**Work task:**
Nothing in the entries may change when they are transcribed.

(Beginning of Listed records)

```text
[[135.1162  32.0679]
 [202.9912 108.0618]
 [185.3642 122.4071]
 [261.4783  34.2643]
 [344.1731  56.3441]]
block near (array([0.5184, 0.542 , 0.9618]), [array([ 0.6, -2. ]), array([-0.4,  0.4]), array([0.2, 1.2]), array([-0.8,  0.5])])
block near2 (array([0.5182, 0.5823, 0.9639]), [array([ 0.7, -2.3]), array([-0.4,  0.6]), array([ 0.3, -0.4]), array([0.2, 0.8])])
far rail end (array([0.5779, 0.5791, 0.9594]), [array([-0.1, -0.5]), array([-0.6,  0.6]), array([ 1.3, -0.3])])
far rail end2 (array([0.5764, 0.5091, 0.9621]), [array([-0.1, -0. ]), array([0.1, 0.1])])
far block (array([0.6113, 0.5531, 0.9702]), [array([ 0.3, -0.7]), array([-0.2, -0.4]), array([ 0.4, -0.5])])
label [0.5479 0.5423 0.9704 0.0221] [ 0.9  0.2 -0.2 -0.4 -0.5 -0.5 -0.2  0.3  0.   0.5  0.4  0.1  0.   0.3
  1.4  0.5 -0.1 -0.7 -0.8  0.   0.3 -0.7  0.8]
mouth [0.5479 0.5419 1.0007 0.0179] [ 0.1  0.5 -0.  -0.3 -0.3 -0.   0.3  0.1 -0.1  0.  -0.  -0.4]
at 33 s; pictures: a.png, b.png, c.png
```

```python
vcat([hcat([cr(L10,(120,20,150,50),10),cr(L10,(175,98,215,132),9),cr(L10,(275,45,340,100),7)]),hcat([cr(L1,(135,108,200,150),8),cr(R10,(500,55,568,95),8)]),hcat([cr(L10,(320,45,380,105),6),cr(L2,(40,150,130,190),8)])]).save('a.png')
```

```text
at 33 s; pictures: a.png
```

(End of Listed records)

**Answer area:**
```text
[[135.1162  32.0679]
 [202.9912 108.0618]
 [185.3642 122.4071]
 [261.4783  34.2643]
 [344.1731  56.3441]]
block near (array([0.5184, 0.542 , 0.9618]), [array([ 0.6, -2. ]), array([-0.4,  0.4]), array([0.2, 1.2]), array([-0.8,  0.5])])
block near2 (array([0.5182, 0.5823, 0.9639]), [array([ 0.7, -2.3]), array([-0.4,  0.6]), array([ 0.3, -0.4]), array([0.2, 0.8])])
far rail end (array([0.5779, 0.5791, 0.9594]), [array([-0.1, -0.5]), array([-0.6,  0.6]), array([ 1.3, -0.3])])
far rail end2 (array([0.5764, 0.5091, 0.9621]), [array([-0.1, -0. ]), array([0.1, 0.1])])
far block (array([0.6113, 0.5531, 0.9702]), [array([ 0.3, -0.7]), array([-0.2, -0.4]), array([ 0.4, -0.5])])
label [0.5479 0.5423 0.9704 0.0221] [ 0.9  0.2 -0.2 -0.4 -0.5 -0.5 -0.2  0.3  0.   0.5  0.4  0.1  0.   0.3
  1.4  0.5 -0.1 -0.7 -0.8  0.   0.3 -0.7  0.8]
mouth [0.5479 0.5419 1.0007 0.0179] [ 0.1  0.5 -0.  -0.3 -0.3 -0.   0.3  0.1 -0.1  0.  -0.  -0.4]
at 33 s; pictures: a.png, b.png, c.png
```

```python
vcat([hcat([cr(L10,(120,20,150,50),10),cr(L10,(175,98,215,132),9),cr(L10,(275,45,340,100),7)]),hcat([cr(L1,(135,108,200,150),8),cr(R10,(500,55,568,95),8)]),hcat([cr(L10,(320,45,380,105),6),cr(L2,(40,150,130,190),8)])]).save('a.png')
```

```text
at 33 s; pictures: a.png
```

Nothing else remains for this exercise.